Shit. "Well, it's been very quiet for the past few days," I tell her. "You don't have to stay." A thought strikes me. "You heard about Sunday."

"Yes." Her expression closes up. "I knew something bad was going to happen—Esther and Phil were too indiscreet—but I didn't expect anything like . . ."

"Would you like some coffee?" I extemporize, trying to figure out how to get her out of here while I do things that could get me into deep shit if they go wrong.

"Yes, please." She's got that brooding look, now. "I could strangle the greasy little turd."

"Fiore's visiting this morning," I say, managing to pitch my voice as casually as I can, hoping to get her attention.

"He is, is he?" She looks at me sharply.

I lick my lips. "Something else happened last night. I—it would really help if you could do me a favor."

"What kind of favor? If it's about Sunday—"

"No." I take a deep breath. "It's about one of my cohort. Cass. Her husband, Mick, he's been, uh, well, some of us went round yesterday night, and we took her to the hospital. We're making sure he doesn't go anywhere near her, and meanwhile—"

"Mick. Short guy, big nose, eyes as mad as a very mad thing indeed.
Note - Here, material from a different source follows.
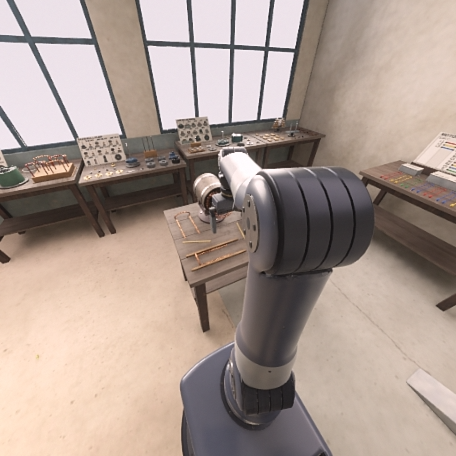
That him?"

"Yes."

Janis swears, quietly. "How bad was it?"

I debate how much to tell her. "It's about as bad as it can get. If he finds her again, I'm afraid he'll kill her." I stare at her. "Janis, Fiore knew. He had to! And he didn't do anything. I'm half-expecting him to nail us all for a ton of points next Sunday for intervening."
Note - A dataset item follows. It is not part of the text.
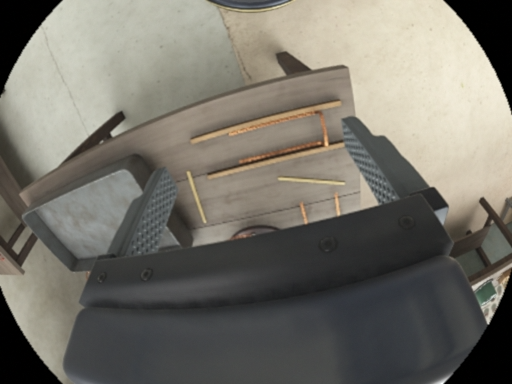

She nods thoughtfully. "So what do you want me to do?"

I switch the kettle off. "Take today off sick, like you have for the past few days. Go to the hospital, visit Cass. If they've wired her jaw, she might be able to talk. We can't be with her all the time, but I think she'll need someone around. And someone who'll be there to call the police if Mick shows up. I don't know if the hospital zombies will do that."
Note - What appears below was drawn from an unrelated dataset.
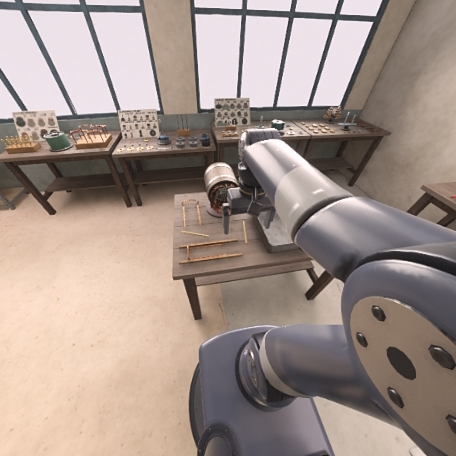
"Forget the coffee, I'm out of here." As she stands up she looks at me oddly. "Good luck with whatever you're planning for Fiore," she says. "I hope it's painful." Then she heads for the door.

AFTER Janis leaves, I go and wait behind the front desk. Fiore shows up around midmorning and pointedly ignores me. I offer him a coffee and get a fish-eye stare instead of a "yes"—he seems suspicious. I wonder if it's because of what happened last night? But he's here alone, with no police and no tame congregation of score whores to back him up, so he pretends he didn't see me at all, and I pretend I don't know anything's wrong. He heads for the locked door in the reference section, and I manage to hold back the explosive gulp of air my lungs are straining for until he's gone.

My hands keep tensing and kneading the handles of my bag as if they belong to someone else. There's a carving knife in the bag, and I've sharpened the blade. It's not much of a dagger, but I'm betting that Fiore isn't much of a knife fighter. With any luck he won't notice anything, or he'll assume Yourdon is the author of my little modification to the cellar and, therefore, leave it alone. The knife is for the worst case, if I think Fiore has realized what I'm up to. It's piss poor compared to the kit I used to work with, but it's better than nothing. So I sit behind this desk like a prim and proper librarian, entertaining mad fantasies about sawing off the Priest's head with a carving knife while I wait for him to emerge from the repository.

Sweat trickles down the small of my back as I look out across the forecourt toward the highway, watching the pattern of light and shade cast by the leaves of the cherry trees on either side of the path shift and recombine on the concrete paving stones. My head hurts as I run through my fragmentary information again. Are my intermittent disconnects hiding things from me that I need to know?